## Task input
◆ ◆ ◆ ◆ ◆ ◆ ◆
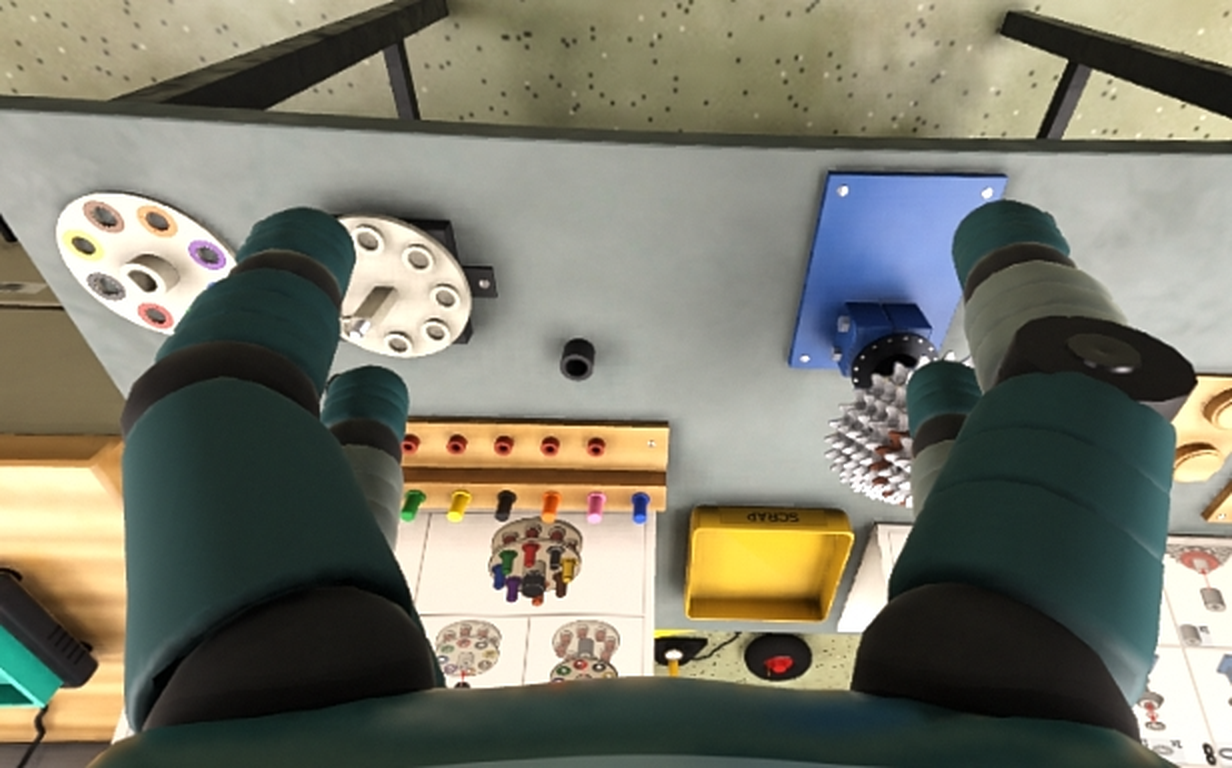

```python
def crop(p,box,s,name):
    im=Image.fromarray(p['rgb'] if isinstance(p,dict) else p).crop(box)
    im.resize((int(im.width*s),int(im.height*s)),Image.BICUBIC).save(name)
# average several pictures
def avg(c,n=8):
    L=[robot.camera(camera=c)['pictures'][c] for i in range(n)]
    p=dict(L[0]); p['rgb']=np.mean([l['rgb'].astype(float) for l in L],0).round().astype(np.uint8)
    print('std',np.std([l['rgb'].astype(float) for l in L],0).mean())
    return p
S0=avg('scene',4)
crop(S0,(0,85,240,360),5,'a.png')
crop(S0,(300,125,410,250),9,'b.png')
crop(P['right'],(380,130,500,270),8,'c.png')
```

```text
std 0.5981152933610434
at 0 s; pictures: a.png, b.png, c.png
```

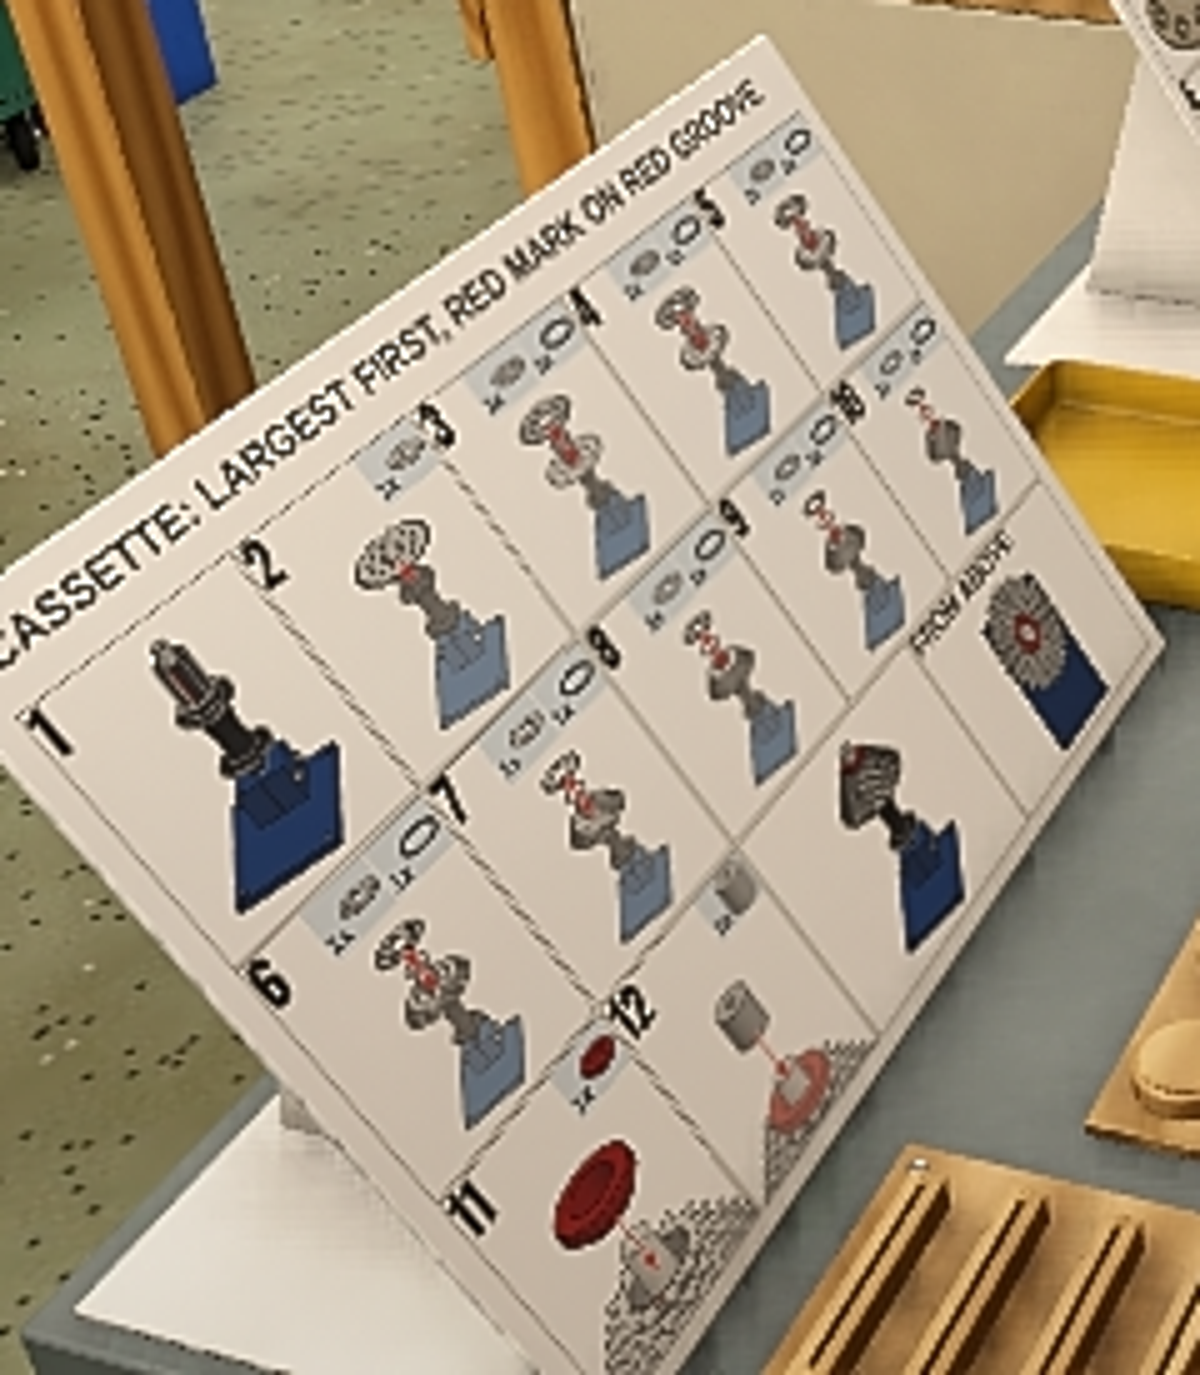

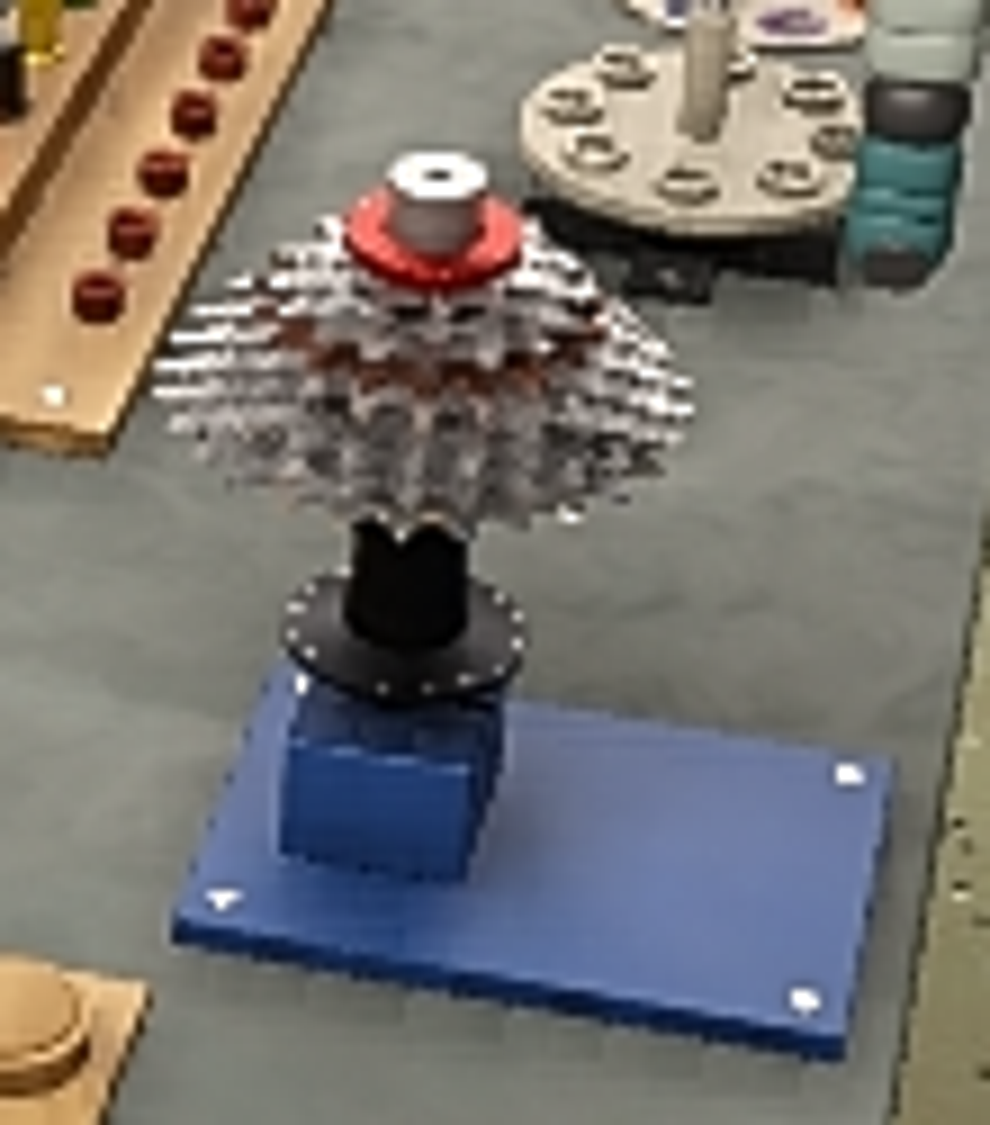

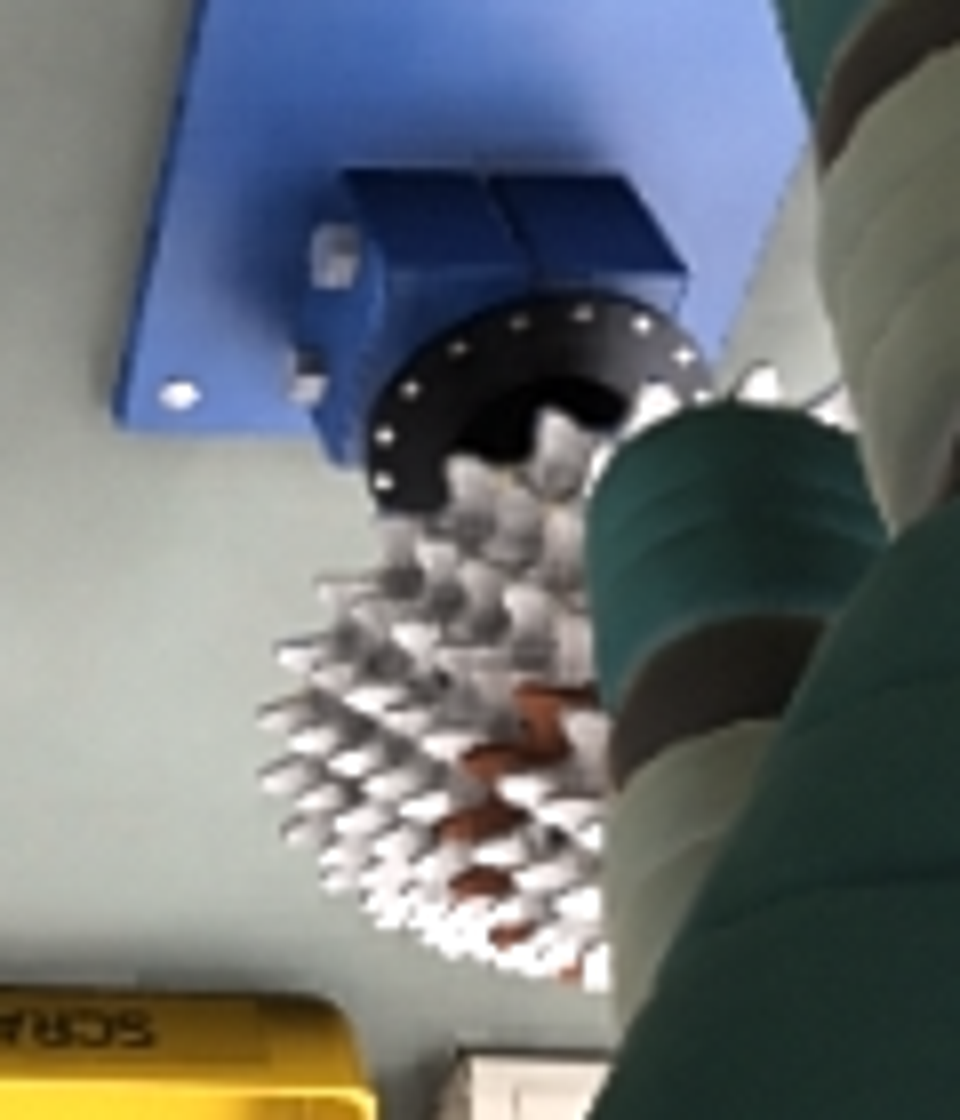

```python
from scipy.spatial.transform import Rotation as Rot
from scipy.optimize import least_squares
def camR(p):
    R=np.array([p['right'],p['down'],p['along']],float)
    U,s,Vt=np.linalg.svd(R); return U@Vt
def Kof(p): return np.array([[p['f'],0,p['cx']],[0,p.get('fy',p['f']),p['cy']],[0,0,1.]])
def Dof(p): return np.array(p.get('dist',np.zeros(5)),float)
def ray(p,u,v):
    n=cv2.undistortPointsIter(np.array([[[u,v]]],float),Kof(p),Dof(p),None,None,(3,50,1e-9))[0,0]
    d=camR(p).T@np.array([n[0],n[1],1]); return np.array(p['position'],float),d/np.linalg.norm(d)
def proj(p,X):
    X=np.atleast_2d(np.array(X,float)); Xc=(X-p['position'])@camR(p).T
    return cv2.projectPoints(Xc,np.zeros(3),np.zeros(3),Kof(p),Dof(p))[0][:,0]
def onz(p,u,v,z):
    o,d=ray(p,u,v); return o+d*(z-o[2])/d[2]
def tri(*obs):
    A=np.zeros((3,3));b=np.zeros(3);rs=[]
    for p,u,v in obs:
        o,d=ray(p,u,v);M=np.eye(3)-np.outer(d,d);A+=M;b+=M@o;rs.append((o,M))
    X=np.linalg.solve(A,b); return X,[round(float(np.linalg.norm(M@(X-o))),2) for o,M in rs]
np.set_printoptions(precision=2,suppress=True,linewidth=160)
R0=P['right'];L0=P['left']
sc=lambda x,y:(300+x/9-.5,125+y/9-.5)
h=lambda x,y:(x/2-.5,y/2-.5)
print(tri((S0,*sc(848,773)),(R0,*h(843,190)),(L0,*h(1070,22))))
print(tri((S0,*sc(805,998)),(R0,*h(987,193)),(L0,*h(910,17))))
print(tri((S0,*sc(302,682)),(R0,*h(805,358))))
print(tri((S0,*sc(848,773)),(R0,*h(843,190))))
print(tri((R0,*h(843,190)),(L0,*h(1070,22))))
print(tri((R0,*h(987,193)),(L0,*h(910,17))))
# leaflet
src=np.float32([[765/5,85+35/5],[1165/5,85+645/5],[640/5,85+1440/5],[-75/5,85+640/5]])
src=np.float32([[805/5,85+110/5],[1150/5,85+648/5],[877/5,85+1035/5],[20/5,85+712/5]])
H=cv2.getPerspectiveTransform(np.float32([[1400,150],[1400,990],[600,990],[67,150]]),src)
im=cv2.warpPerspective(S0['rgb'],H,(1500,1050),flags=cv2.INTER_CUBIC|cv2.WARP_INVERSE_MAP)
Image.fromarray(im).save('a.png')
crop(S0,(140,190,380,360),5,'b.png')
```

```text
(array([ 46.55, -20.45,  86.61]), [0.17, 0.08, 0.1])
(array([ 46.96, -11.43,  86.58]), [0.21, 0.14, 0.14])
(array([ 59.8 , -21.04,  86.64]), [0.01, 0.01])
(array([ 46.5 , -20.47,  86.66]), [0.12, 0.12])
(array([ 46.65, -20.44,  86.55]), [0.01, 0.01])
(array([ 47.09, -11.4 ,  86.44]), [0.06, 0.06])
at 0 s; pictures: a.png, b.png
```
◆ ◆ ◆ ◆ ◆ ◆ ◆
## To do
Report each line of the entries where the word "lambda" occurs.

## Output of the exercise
sc=lambda x,y:(300+x/9-.5,125+y/9-.5)
h=lambda x,y:(x/2-.5,y/2-.5)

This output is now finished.